Diğer taraftan, işyerinde hizmet akdine dayalı zorunlu sigortalı olarak 506 sayılı Kanun hükümleri kapsamında çalıştırılanların, aynı işyerinde ara vermeksizin/kesintisiz 5434 sayılı Kanuna tabi çalışmalarını sürdürmeleri durumunda, 506 sayılı Kanunun 79/10. maddesi gereğince açılan tespit davaları yönünden hak düşürücü süre irdelenirken, sosyal güvenlik hakkının anayasal güvenceye sahip, vazgeçilmez temel insan haklarından olması, sosyal güvenlik ile ilgili tüm kurumların 20.05.2006 tarihinde yürürlüğe giren 5502 sayılı Sosyal Güvenlik Kurumu Kanunu ile tek çatı altında birleştirilmesi olgusu ve “sigortalı yararına yorum” ilkesi birlikte gözetildiğinde, anılan maddedeki “hizmet” kavramının, “her iki kanun hükümleri kapsamında kesintisiz gerçekleşen çalışma” olarak anlaşılması ve buna göre değerlendirme yapılması, başka bir anlatımla, hak düşürücü süre başlangıcında, 5434 sayılı Kanuna tabi çalışmanın sona erdiği güne ait yılın sonunun esas alınması gerekmekte olup nitekim Yargıtay Hukuk Genel Kurulu’nun, 27.04.2011 gün ve 2011/10-52 Esas - 2011/221 Karar sayılı, 28.09.2011 gün ve 2011/10-441 Esas - 2011/574 Karar sayılı, 07.12.2011 gün ve 2011/10-641 Esas - 2011/741 Karar sayılı, 08.02.2012 gün ve 2011/10-587 Esas - 2012/59 Karar sayılı, 15.02.2012 gün ve 2011/10-751 Esas - 2012/68 Karar sayılı, 21.03.2012 gün ve 2012/10-15 Esas - 2012/228 Karar sayılı ilamlarında da aynı yaklaşım ve görüş benimsenmiştir.
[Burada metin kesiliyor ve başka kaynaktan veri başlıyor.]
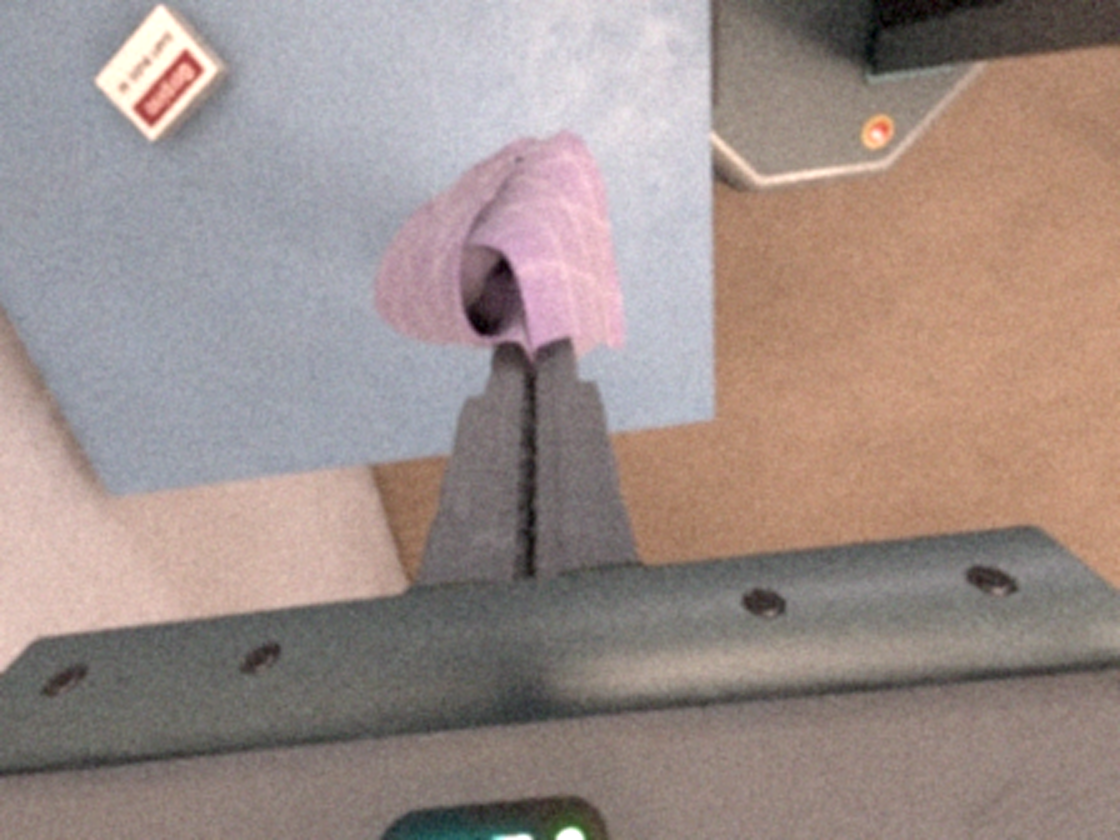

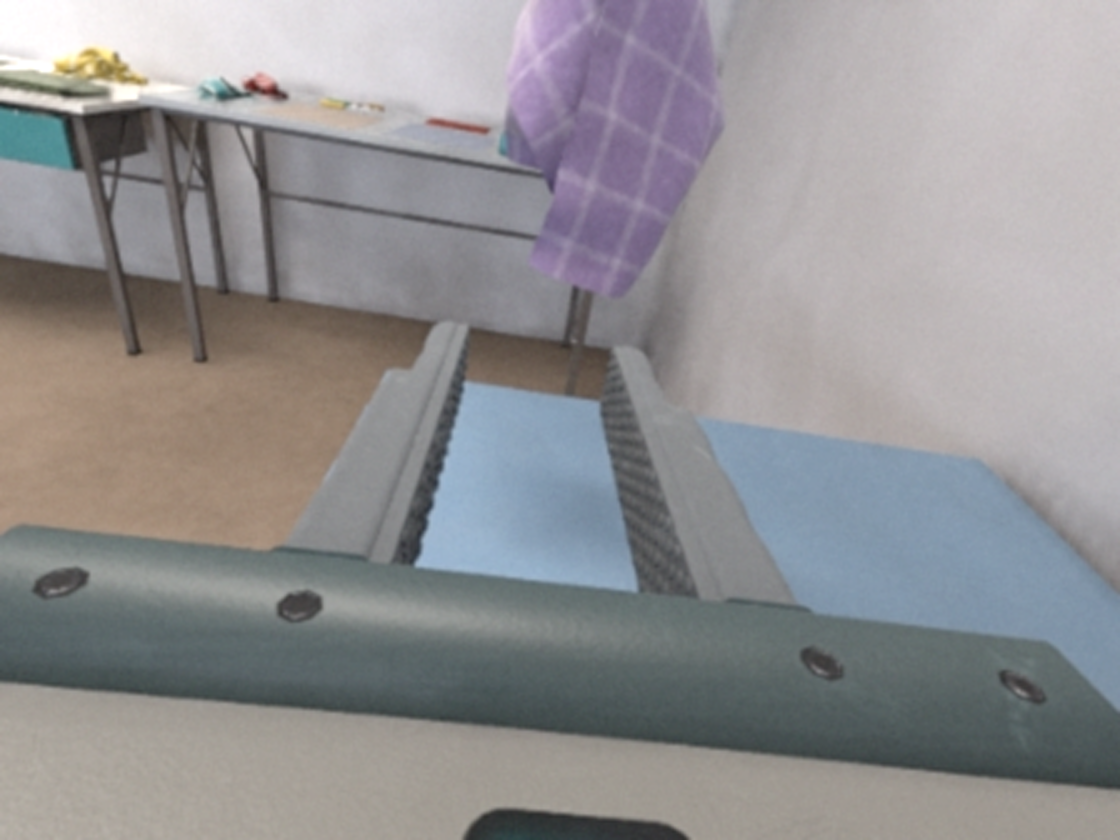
Yukarıdaki açıklamalar ışığında yapılan değerlendirmede 08.05.1997 gününden itibaren aralıksız süregelen aynı işverene bağlı okullardaki 5434 sayılı Kanun kapsamındaki istihdam dikkate alındığında, 01.09.1993 – 08.05.1997 tarihleri arasında kesintisiz çalışma iddiası kanıtlandığı takdirde, anılan döneme ilişkin istemin hak düşürücü süreye uğramayacağı belirgindir.
Bu maddi ve hukuki olgular göz önünde bulundurularak söz konusu dönem yönünden işin esasına girilip toplanan delillerden elde edilecek sonuca göre hüküm kurulması gerekirken, mahkemece yanılgılı değerlendirme sonucu davanın tümden reddine karar verilmesi, usul ve yasaya aykırı olup bozma nedenidir.
O halde, davacının bu yönleri amaçlayan temyiz itirazları kabul edilmeli ve hüküm bozulmalıdır.
S O N U Ç : Temyiz edilen hükmün yukarıda açıklanan nedenlerle BOZULMASINA, temyiz harcının isteği durumunda davacıya geri verilmesine, 11.09.2014 gününde oybirliğiyle karar verildi.